So I think I'm experiencing depression as is. I have brief moments of happiness every now and then but when it comes down to it I'm just upset and sad with everything that's been going on in my life. Which is one reason for why I obsessively buy things, I buy things in order to distract myself from the depression but it's only temporary and then it comes back and usually at night. I really do hate my life right now but I'm unsure as to what to do about it.

My dad has left this weekend for Vietnam, so my mom won't have to deal with him for god knows how long. My mom is alone now though and I feel bad since she doesn't have anything to do but at least she has her friend who talks to her constantly to keep her company since that's what she needs and my dad won't be pestering her for a very long time.

Even now I feel sad and alone. I went to the TRAC which is the gym at my university for the first time today.

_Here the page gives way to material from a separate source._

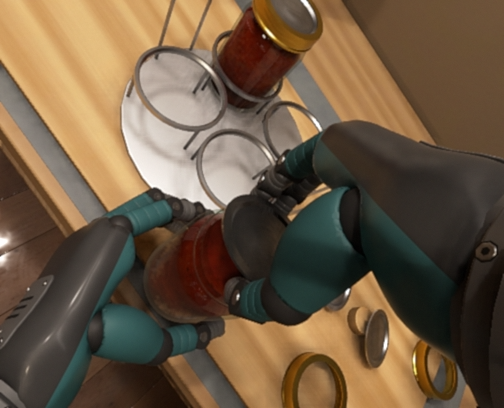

I spent 40 minuets on an elliptical machine and it was nice. I feel good and had a nice lunch and stuff. My legs somewhat hurt but not really since Hip Hop Abs did a major reconstruction on my lower body so it doesn't hurt as much as far as I know. I'm also currently on a cooking rampage as well. Making fatty foods like crab rangoon, cookies, cakes and all that crap. I don't eat it but I do give it to other people so they can get fat and stuff. Lol. This is probably another compensation to my sad feelings right now.

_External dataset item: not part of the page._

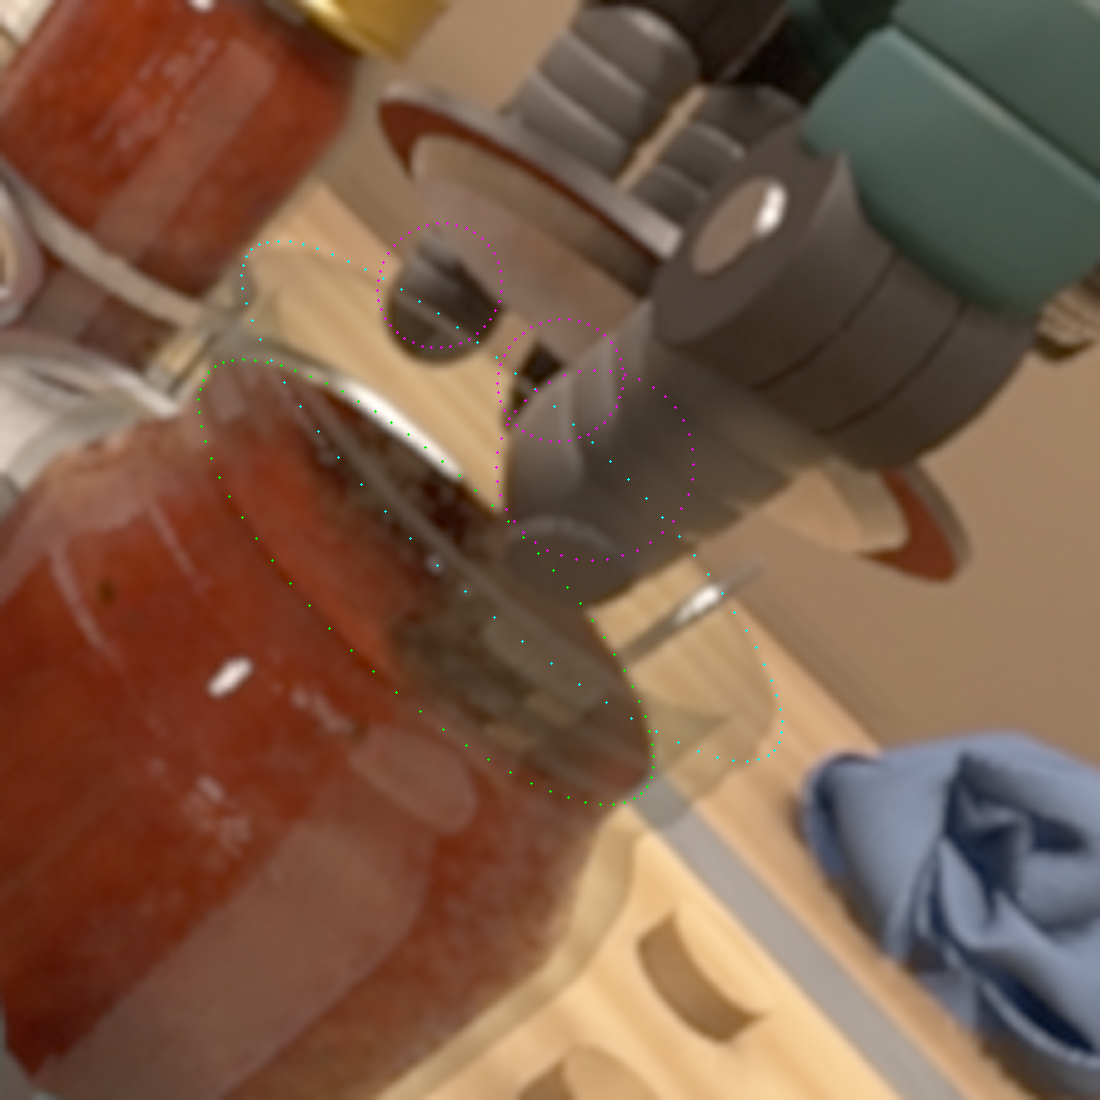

The fact that my best friend has been lying to me is finally sinking in. I don't know what to do or how I should feel. I just feel sad, upset and disappointed. The person I've trusted for two years has lied to me for a year. It's bothering me more so than I thought. I kind of don't want to talk to him anymore but I feel like I should. I shouldn't feel guilt for the shitty things people do but I do feel the guilt. I've yet to know why I feel the bad remorse that I do, I need to figure something out. I don't know what it is but I'll find out.

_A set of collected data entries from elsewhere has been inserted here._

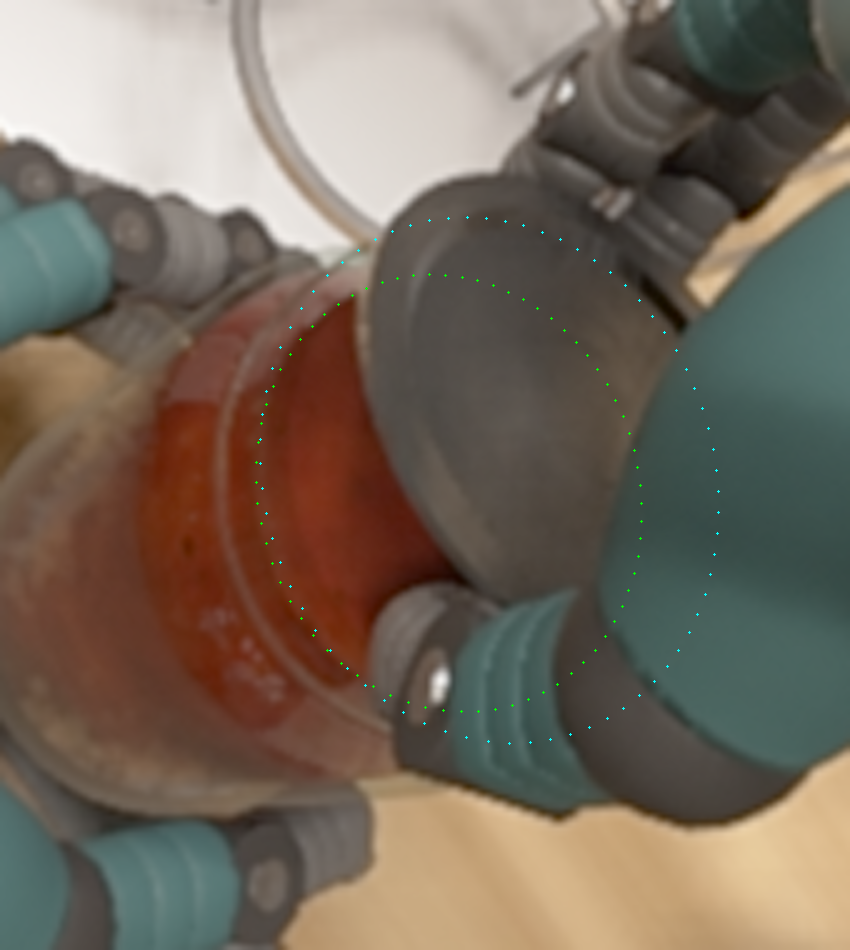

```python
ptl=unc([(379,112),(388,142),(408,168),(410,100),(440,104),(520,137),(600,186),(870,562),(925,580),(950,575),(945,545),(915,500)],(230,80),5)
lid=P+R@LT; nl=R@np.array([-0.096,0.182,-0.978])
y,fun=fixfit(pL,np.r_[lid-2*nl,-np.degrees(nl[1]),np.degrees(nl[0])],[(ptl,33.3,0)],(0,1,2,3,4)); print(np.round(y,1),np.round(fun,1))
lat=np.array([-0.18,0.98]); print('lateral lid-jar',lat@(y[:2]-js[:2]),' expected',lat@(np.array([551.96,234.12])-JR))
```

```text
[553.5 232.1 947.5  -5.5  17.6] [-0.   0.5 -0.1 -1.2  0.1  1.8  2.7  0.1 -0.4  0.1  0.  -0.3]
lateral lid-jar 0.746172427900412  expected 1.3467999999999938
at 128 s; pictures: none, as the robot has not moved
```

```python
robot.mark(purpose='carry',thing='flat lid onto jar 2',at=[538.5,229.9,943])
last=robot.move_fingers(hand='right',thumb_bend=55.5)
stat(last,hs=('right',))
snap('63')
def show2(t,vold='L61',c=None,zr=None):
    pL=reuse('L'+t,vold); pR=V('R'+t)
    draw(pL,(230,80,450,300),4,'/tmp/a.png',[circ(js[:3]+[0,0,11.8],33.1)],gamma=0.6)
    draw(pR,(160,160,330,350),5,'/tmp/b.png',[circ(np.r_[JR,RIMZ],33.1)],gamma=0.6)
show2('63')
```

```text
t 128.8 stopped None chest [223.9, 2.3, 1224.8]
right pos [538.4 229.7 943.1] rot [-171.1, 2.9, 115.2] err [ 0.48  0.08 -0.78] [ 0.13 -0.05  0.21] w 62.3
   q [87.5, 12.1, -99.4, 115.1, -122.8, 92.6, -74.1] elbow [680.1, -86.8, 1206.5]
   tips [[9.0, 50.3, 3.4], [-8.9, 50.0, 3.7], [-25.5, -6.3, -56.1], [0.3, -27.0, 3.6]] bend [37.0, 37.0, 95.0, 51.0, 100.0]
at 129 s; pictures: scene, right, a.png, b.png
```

On a brighter note, I've been meeting new people and stuff. Making new friends that are pretty cool, it's actually been a while since I've met new people to actually hang with outside of school. I have a new kick ass recipe for my crab rangoon and I'll probably make some kick ass steak soon too. I'm hungry but I'm also on a diet which is utter crap. Just one more month of this and I'm good to go as long as I exercise daily and what not. Those are the only good things right now. The one thing I'm still missing is the love of my life...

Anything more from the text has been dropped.